La danse comme une métaphore de la migration – Entretien avec Filbert Tologo

Originaire du Burkina-Faso, Filbert Tologo est arrivé par la grande porte en Suisse : celle de la culture. Il s’est installé à Genève en 2005 où il poursuit son activité en tant que danseur, chorégraphe, professeur de danse et directeur artistique. Sa pratique est inspirée des danses traditionnelles de son pays et de la danse contemporaine. Sa position privilégiée et prestigieuse d’artiste ne lui fait pas pour autant oublier son statut de migrant, une question au centre de son projet pour Résidences croisées, « Je pars, donc je suis ».

Pouvez-vous me parler du titre de votre projet ?
« Je pars » fait écho au déplacement, à la migration. Je crois que ce thème résonne en chacun de nous. La guerre, des régimes politiques ou le changement climatique poussent des millions de gens sur les routes. Il faut du courage pour quitter son pays ; « Je pars » est une décision qui dénote de la force. Quant à « Je suis », c’est une façon de valoriser l’identité et la culture de chacun. S’intégrer ne signifie pas oublier d’où l’on vient ou ce que l’on est.

La diversité culturelle est un thème qui vous est cher, n’est-ce pas ?
Je dirais plus largement que c’est la rencontre. Ce thème est dans l’ADN de Résidences croisées et c’est pour cela que j’ai eu un coup de cœur pour ce projet de l’Hospice général.
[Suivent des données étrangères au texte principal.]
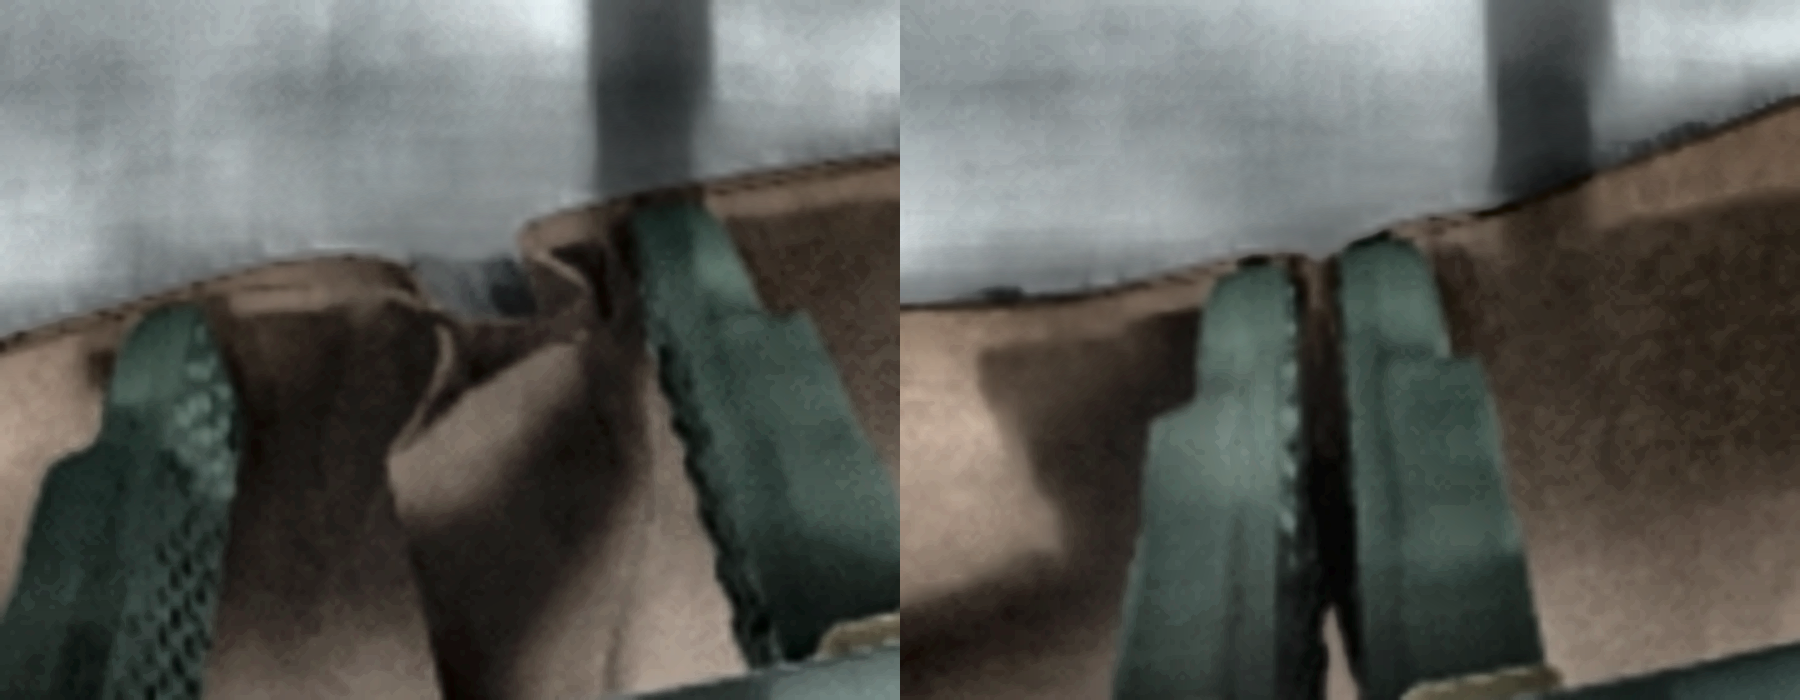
Comment s’est déroulé le vôtre ?
En juin, j’ai animé un atelier de danse au centre d’hébergement collectif de Bois-de-Bay. Celui-ci était essentiellement fréquenté par des femmes qui, pour certaines d’entre elles, n’ont pas l’habitude de danser ou de bouger. C’était très intéressant de travailler avec des personnes d’autres cultures et je me sens récompensé lorsque l’envie de découvrir une pratique persiste en dépit de sensibilités différentes. Ces femmes n’ont pas voulu participer au spectacle sur scène, mais certaines d’entre elles ont accepté d’être filmées. Nous ne montrons pas leur visage dans la vidéo pour respecter leur intimité et elles sont d’accord que ces images soient projetées au spectacle.
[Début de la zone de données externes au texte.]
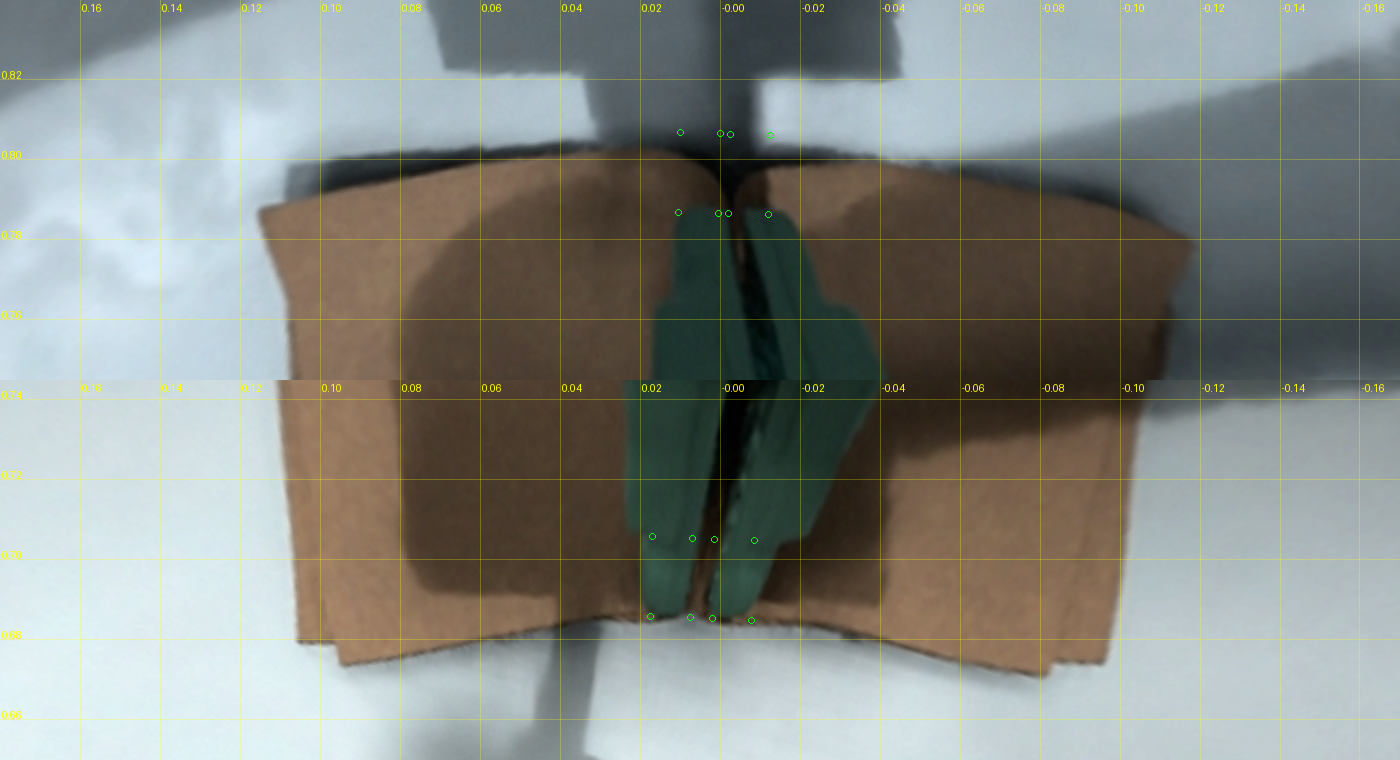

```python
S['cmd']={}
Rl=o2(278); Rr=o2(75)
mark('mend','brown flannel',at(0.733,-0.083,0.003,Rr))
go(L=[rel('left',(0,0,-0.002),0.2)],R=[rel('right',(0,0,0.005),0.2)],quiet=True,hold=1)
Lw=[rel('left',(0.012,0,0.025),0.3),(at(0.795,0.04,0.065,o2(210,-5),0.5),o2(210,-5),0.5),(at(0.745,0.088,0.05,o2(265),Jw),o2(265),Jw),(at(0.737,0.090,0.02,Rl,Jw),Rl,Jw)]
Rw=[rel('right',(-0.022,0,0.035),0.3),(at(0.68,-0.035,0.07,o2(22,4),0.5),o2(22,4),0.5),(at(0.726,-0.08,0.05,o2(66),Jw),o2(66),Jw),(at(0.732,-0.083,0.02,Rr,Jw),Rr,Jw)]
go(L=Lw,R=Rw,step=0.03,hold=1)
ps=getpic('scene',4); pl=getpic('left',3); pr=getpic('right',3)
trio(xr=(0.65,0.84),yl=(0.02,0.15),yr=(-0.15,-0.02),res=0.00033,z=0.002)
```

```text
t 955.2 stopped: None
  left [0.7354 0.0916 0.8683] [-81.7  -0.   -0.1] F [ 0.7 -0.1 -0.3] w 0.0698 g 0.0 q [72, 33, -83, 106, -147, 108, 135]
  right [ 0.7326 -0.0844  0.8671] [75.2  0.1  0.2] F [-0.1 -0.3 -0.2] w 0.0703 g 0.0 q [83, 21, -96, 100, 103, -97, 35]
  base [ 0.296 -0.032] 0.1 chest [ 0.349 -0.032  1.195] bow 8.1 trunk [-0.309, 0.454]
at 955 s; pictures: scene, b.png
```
J’ai poursuivi l’atelier au Grütli avec plusieurs femmes – notamment deux jeunes Ukrainiennes, une Syrienne et une Colombienne – ainsi qu’un Angolais. Le thème du projet nous a rattrapés. En effet, à la troisième répétition, Tinta, la femme colombienne, m’a informé qu’elle avait reçu l’ordre de la Confédération de quitter la Suisse avec sa fille. Cette dernière est parfaitement intégrée à l’école et est très triste de quitter ses enseignants et ses amis. En tant qu’artiste, je ne peux pas juste fermer les yeux sur une telle situation. Le témoignage de Tinta et de sa fille sera également diffusé au spectacle.

J’imagine que le niveau de danse est très différent d’une personne à l’autre. Comment gérez-vous cela ?
Ce qui est important, c’est de garder de la cohérence dans la performance, c’est-à-dire de ne pas perdre de vue la ligne directrice du projet, « Je pars, donc je suis ». Les jeunes femmes ukrainiennes ont déjà un certain niveau de danse, je leur dis parfois « C’est trop dansé ! », la technique n’est en effet pas l’enjeu de cette performance. Le but est de montrer l’élan et l’inventivité de chacun sur la thématique choisie.
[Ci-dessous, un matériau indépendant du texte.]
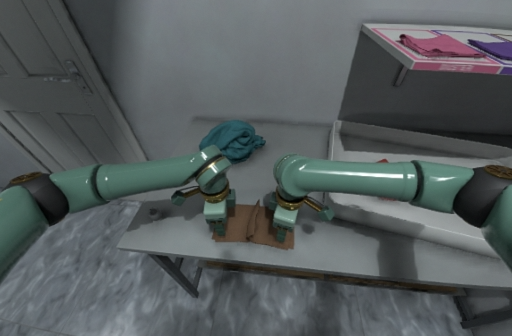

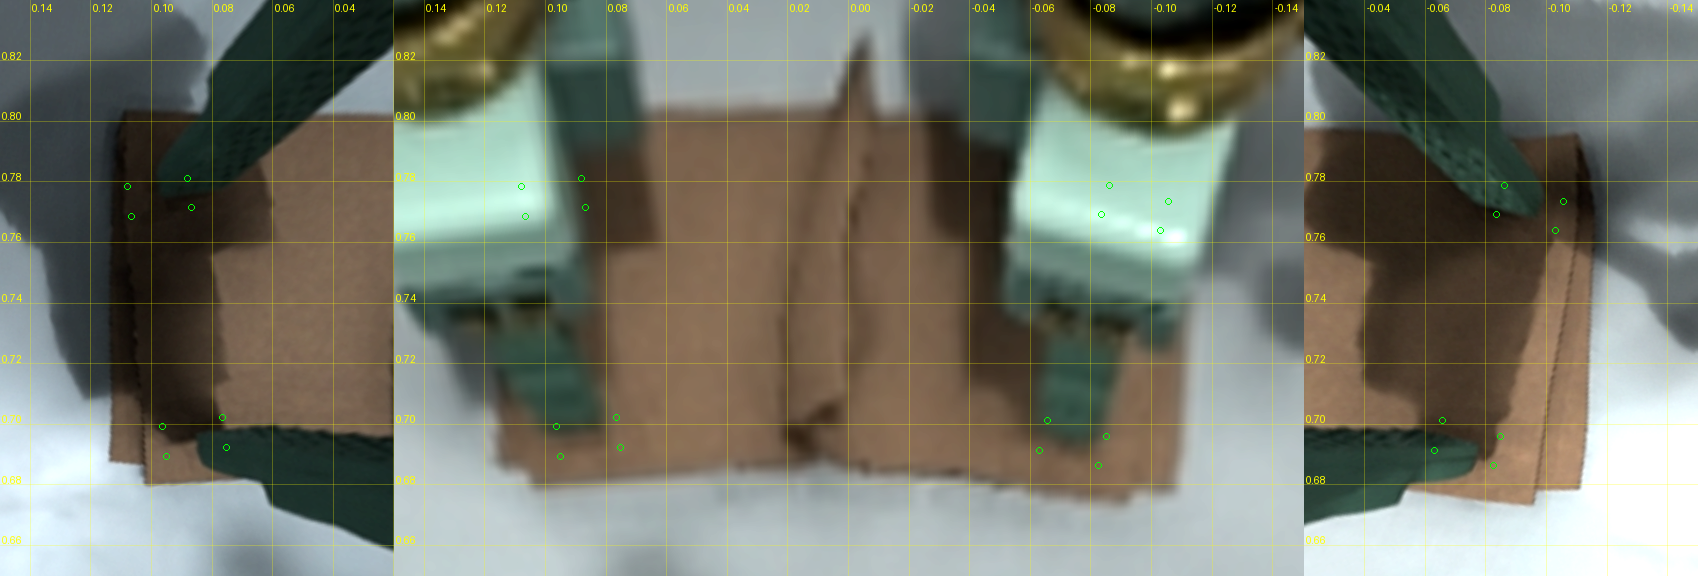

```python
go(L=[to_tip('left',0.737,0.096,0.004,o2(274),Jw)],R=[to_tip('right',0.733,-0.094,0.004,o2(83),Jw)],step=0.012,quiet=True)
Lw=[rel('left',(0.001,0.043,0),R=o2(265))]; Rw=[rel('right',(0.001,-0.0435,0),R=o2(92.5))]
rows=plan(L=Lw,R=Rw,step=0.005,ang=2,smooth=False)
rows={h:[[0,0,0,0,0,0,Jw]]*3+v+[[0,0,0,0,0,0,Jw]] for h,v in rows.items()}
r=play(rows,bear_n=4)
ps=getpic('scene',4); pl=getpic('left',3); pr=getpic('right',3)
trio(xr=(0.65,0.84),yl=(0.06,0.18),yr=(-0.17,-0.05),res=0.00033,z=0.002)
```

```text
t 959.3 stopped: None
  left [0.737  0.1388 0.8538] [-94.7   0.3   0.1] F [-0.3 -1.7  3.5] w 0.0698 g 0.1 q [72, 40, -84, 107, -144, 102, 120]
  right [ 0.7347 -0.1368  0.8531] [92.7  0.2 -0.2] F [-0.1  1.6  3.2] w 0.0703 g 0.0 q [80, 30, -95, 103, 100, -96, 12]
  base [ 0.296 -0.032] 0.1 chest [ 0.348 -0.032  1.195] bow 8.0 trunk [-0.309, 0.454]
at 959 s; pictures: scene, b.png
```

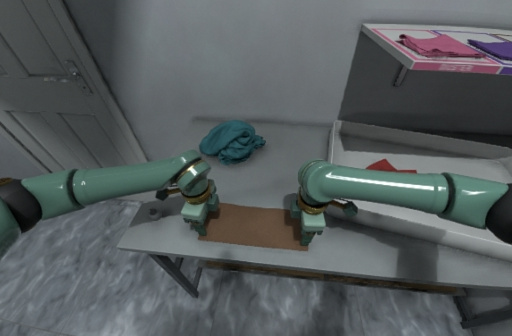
Que retirez-vous de cette expérience ?
Grâce à Résidences croisées, j’ai rencontré beaucoup d’artistes suivis par l’Hospice général. Certains d’entre eux ont eu des parcours de vie difficiles, mais ils ont aussi beaucoup de potentiel et je pense qu’il y a des synergies à créer. Les bénéficiaires ont, eux, de nombreuses démarches à effectuer et cela constitue souvent un frein dans leur engagement à un projet comme le mien. La culture est un ciment social, mais il faudrait, me semble-t-il, développer une approche différente en laissant aux bénéficiaires plus de liberté.

J’aimerais pouvoir montrer le spectacle dans d’autres lieux, par exemple dans les centres d’hébergement collectif. J’espère qu’il y aura une suite à Résidences croisées, c’est un très beau projet auquel j’ai beaucoup aimé participer.